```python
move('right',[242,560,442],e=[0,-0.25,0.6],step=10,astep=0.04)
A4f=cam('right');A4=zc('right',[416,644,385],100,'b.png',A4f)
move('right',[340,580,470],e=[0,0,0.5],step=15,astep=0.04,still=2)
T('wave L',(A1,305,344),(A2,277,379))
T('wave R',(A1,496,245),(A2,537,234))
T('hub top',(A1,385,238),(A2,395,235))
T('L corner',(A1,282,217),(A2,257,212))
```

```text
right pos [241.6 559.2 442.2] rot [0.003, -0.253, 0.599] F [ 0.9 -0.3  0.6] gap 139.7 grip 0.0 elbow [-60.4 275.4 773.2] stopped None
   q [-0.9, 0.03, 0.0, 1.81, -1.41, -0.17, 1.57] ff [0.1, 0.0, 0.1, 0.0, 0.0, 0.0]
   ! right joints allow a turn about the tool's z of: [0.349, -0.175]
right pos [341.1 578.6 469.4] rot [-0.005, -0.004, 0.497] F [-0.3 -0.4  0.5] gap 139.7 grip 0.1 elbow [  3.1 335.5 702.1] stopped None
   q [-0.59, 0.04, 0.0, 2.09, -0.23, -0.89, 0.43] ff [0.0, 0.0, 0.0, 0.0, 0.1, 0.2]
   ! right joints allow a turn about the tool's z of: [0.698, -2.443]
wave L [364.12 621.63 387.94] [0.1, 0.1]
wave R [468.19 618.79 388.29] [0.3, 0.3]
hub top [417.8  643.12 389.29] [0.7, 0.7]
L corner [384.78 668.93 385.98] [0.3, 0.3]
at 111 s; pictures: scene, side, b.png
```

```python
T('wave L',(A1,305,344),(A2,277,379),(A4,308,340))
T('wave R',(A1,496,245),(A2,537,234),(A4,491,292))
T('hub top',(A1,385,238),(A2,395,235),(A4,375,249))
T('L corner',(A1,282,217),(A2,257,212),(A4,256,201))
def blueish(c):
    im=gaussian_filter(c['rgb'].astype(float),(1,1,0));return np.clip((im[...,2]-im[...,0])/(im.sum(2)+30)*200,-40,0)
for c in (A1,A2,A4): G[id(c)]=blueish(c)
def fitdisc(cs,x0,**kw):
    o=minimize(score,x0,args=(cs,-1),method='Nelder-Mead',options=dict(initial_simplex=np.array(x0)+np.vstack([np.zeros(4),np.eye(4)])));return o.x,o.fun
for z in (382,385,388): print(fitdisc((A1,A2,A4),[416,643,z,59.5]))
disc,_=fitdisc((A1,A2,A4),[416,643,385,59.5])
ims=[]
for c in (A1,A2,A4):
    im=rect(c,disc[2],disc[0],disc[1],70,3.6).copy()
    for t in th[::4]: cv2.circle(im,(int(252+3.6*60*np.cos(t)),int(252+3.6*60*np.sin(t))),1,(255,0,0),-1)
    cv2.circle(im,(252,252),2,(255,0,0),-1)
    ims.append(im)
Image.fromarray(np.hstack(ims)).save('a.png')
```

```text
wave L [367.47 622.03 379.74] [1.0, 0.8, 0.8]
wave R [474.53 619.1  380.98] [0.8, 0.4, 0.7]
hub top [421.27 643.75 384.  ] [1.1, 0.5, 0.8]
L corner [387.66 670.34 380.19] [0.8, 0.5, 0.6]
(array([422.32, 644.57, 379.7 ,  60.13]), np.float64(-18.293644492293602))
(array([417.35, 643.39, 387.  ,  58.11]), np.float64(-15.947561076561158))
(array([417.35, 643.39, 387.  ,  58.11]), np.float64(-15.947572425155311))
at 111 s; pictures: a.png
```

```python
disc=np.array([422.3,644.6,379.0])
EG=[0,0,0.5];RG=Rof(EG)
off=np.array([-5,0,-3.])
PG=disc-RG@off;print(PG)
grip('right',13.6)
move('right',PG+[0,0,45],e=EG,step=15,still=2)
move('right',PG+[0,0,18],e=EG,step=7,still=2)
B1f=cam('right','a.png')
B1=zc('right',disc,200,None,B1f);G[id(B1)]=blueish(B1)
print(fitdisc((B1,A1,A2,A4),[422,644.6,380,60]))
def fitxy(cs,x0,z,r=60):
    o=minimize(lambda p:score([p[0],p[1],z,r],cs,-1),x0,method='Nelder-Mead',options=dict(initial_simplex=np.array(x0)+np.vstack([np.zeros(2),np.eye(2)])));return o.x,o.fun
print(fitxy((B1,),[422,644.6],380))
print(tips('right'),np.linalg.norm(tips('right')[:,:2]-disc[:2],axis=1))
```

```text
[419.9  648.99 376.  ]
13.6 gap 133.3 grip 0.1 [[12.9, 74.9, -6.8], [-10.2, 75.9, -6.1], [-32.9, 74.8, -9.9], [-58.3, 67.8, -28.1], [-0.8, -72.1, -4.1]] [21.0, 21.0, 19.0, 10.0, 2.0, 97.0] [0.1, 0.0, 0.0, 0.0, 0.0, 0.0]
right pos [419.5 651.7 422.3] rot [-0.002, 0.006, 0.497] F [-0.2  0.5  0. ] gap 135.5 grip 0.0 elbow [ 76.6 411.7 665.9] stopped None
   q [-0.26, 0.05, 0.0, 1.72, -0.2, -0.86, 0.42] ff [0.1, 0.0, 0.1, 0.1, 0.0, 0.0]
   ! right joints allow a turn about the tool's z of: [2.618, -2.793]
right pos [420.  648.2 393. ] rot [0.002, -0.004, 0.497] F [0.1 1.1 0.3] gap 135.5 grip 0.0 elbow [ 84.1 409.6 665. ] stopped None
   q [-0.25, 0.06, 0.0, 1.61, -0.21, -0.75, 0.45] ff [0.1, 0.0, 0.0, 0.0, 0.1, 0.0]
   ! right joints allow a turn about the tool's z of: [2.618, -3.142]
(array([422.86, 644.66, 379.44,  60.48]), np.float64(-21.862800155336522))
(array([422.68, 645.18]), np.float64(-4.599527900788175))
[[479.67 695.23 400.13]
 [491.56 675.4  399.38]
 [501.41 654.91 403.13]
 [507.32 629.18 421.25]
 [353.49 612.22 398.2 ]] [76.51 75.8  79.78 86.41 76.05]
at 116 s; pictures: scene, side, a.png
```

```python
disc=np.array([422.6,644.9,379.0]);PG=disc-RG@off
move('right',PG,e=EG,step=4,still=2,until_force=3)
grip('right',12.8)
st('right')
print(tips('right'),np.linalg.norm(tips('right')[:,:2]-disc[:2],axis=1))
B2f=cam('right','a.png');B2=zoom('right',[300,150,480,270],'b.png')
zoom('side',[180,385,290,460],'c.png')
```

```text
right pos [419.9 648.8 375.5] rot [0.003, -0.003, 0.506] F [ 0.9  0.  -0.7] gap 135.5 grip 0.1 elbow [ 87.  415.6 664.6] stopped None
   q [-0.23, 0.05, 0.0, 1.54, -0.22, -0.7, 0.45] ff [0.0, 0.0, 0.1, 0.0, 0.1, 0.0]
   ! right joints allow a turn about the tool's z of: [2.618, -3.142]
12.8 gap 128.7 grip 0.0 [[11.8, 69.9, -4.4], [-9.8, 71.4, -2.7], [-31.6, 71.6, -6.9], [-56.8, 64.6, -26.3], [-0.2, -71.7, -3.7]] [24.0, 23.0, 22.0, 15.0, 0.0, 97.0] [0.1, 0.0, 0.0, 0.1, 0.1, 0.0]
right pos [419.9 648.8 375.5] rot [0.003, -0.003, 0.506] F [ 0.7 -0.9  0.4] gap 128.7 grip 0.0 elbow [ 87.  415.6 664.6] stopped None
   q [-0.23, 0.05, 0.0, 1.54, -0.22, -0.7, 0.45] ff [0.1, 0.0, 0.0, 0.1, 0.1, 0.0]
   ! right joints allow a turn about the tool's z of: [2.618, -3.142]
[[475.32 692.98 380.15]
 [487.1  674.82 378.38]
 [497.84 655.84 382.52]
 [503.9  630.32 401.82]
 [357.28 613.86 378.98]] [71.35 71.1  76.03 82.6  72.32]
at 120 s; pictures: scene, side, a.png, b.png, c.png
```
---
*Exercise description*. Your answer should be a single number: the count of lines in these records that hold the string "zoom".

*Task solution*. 2